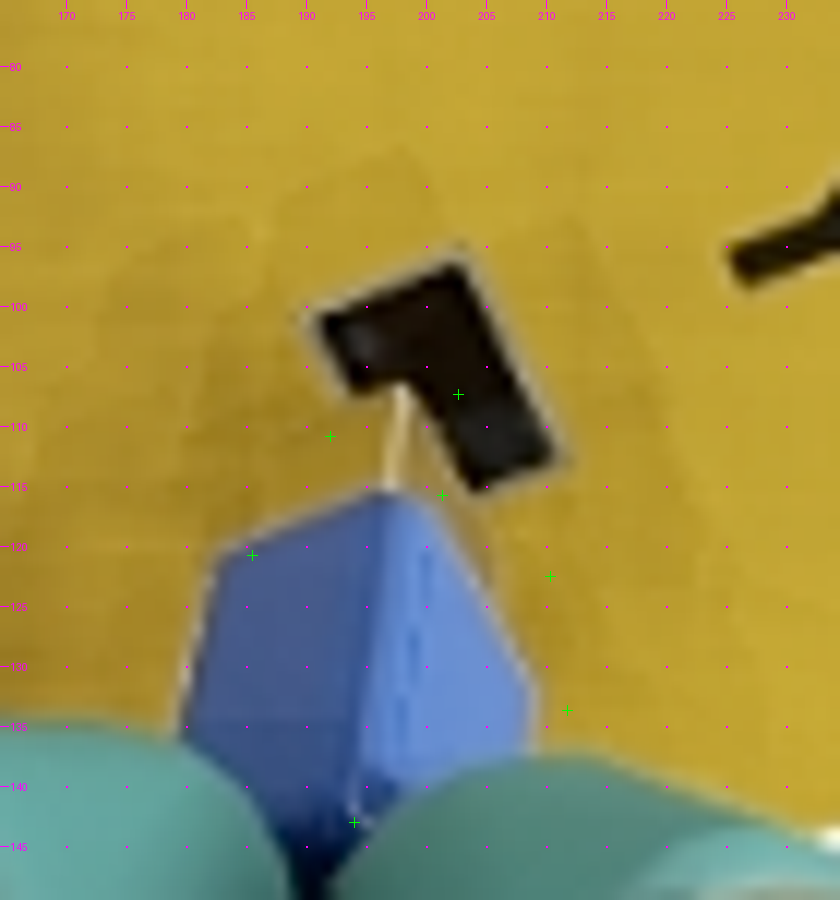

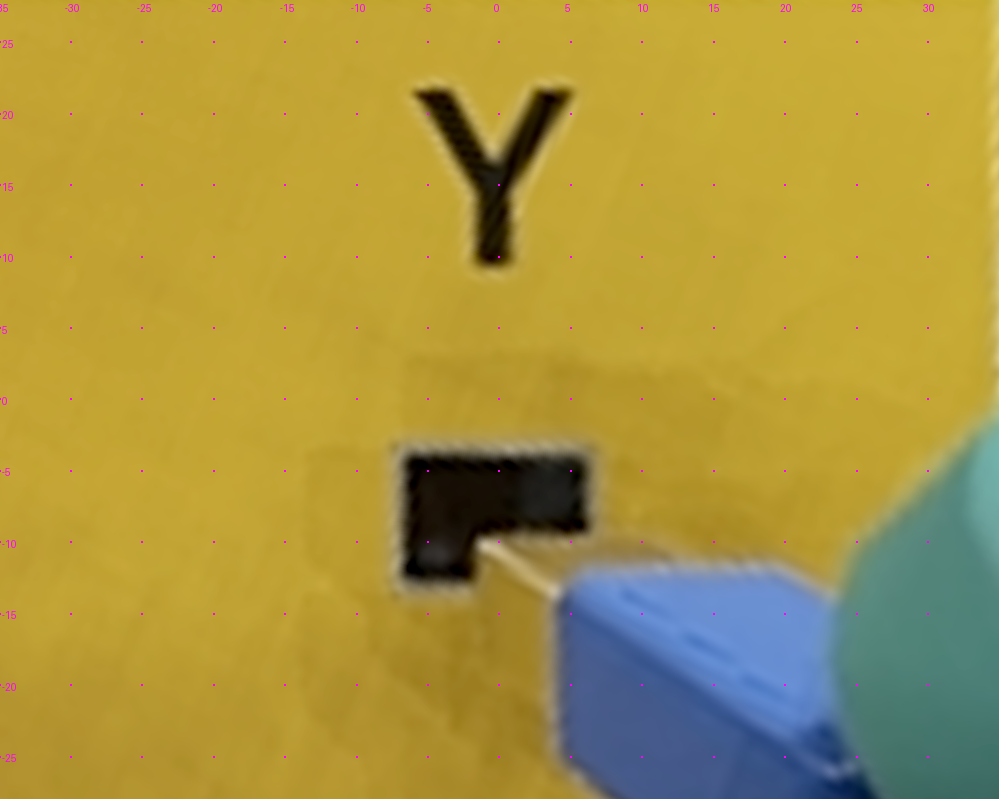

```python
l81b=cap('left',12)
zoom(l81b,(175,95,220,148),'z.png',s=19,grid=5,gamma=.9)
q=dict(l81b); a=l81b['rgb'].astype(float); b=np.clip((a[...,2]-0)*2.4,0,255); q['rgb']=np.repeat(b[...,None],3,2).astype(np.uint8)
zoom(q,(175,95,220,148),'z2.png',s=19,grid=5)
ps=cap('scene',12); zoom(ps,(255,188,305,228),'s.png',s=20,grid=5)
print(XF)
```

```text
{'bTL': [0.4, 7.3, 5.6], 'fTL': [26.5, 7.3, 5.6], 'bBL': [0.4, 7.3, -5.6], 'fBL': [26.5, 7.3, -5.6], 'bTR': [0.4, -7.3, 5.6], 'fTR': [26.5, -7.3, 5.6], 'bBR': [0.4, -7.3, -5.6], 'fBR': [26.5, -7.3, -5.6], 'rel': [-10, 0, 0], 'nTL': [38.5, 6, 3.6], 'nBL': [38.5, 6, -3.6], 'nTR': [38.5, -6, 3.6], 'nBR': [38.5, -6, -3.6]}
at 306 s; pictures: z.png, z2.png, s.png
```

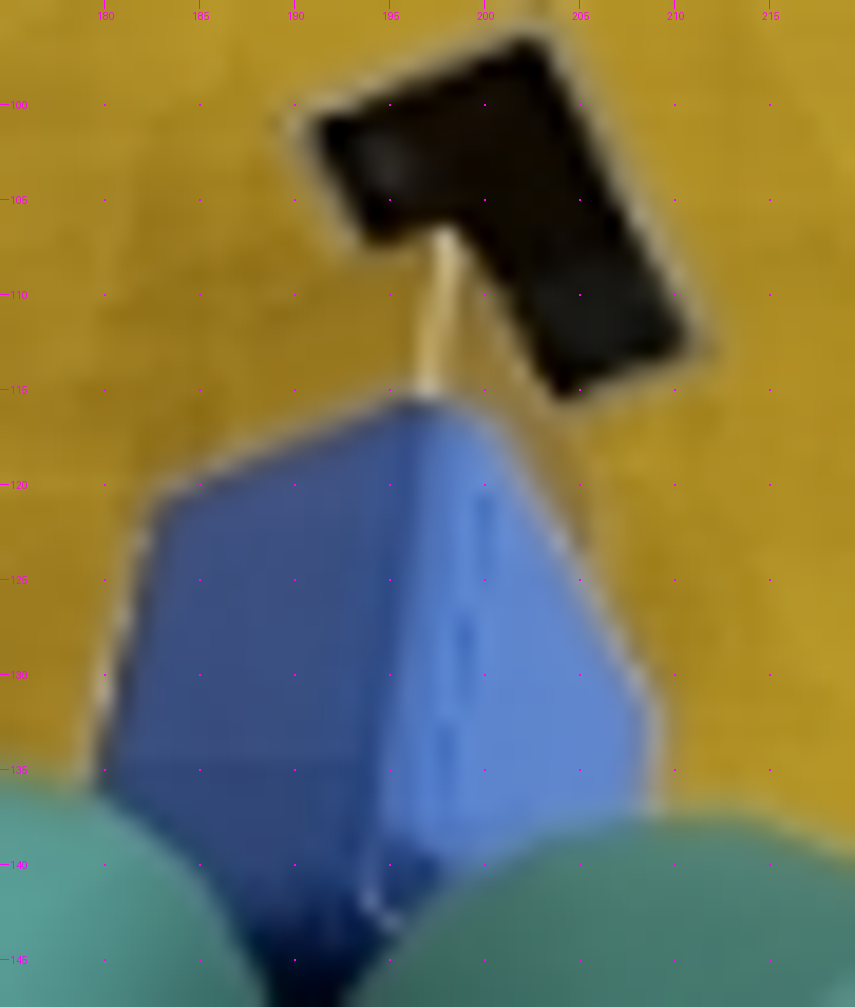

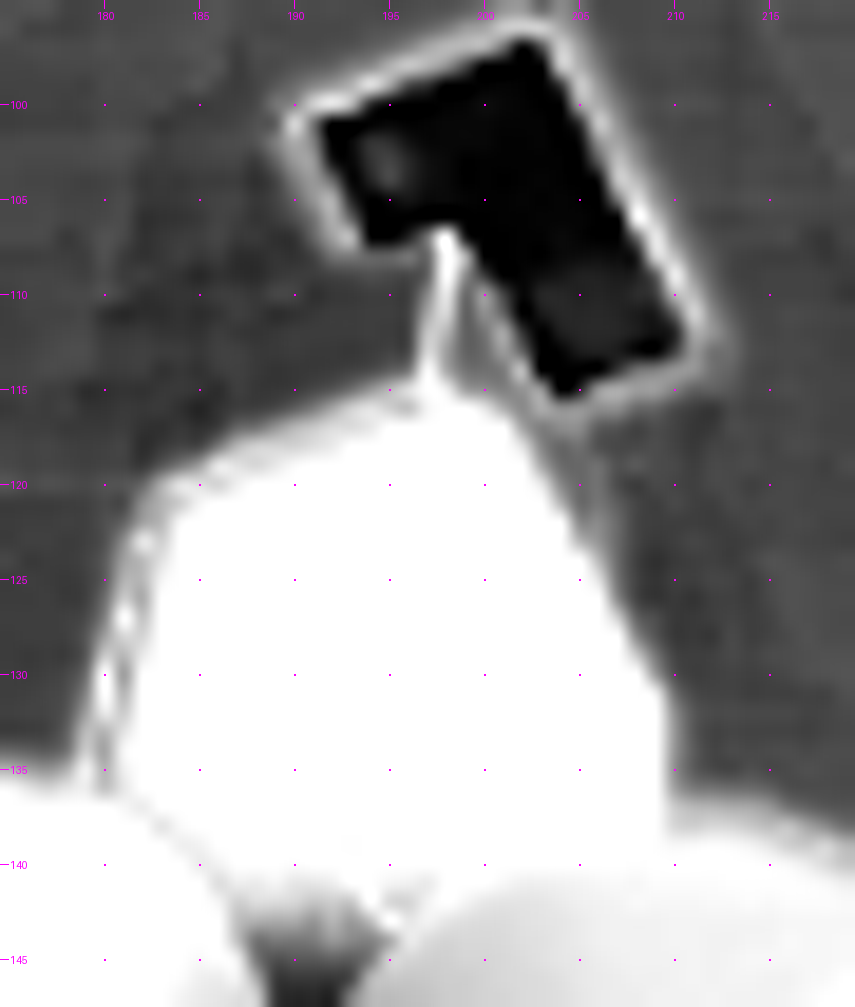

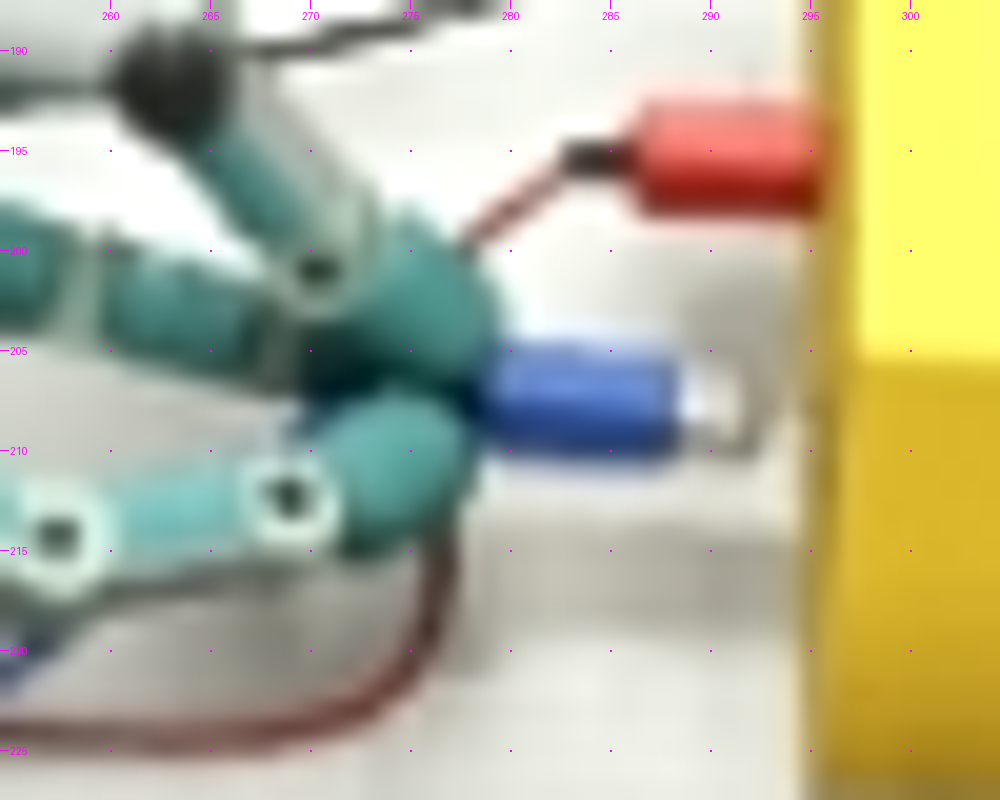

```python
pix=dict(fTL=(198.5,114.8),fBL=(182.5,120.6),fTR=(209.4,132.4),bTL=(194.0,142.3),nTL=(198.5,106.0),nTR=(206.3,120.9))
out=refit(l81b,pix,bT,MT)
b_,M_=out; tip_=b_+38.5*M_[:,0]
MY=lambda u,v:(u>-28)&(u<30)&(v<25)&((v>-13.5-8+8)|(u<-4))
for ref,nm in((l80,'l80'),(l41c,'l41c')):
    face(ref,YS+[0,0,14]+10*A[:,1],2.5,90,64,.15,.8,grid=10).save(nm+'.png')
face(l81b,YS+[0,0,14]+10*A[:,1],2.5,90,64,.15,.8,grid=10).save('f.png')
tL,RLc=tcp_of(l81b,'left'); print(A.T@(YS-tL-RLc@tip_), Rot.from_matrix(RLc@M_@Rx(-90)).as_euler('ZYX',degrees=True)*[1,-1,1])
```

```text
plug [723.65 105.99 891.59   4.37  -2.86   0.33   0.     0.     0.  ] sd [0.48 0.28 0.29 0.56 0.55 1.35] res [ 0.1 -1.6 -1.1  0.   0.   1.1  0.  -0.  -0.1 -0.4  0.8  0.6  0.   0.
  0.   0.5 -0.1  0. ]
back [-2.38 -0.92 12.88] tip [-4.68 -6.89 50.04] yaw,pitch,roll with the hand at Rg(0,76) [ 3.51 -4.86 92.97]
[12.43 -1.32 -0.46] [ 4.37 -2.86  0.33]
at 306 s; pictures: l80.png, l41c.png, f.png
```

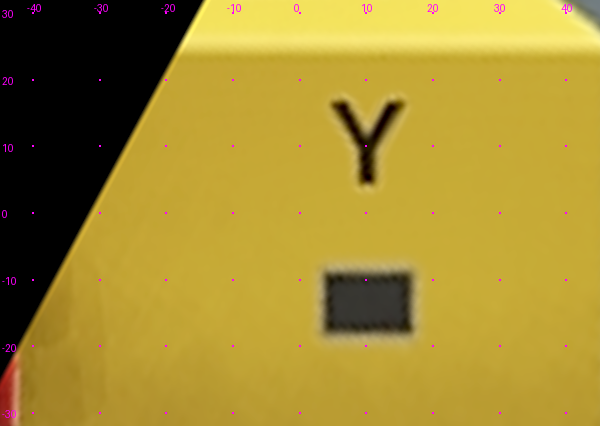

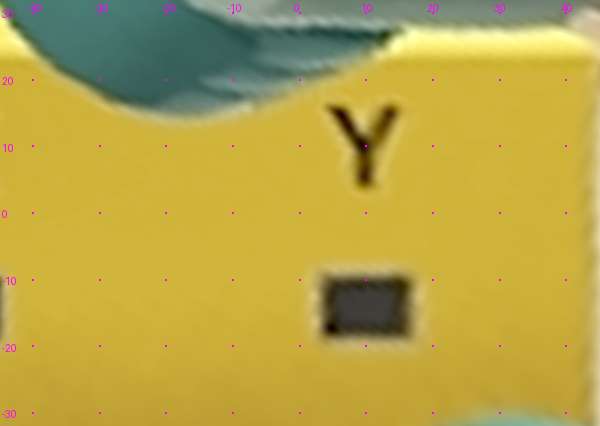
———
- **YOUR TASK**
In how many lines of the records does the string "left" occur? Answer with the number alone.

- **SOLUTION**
2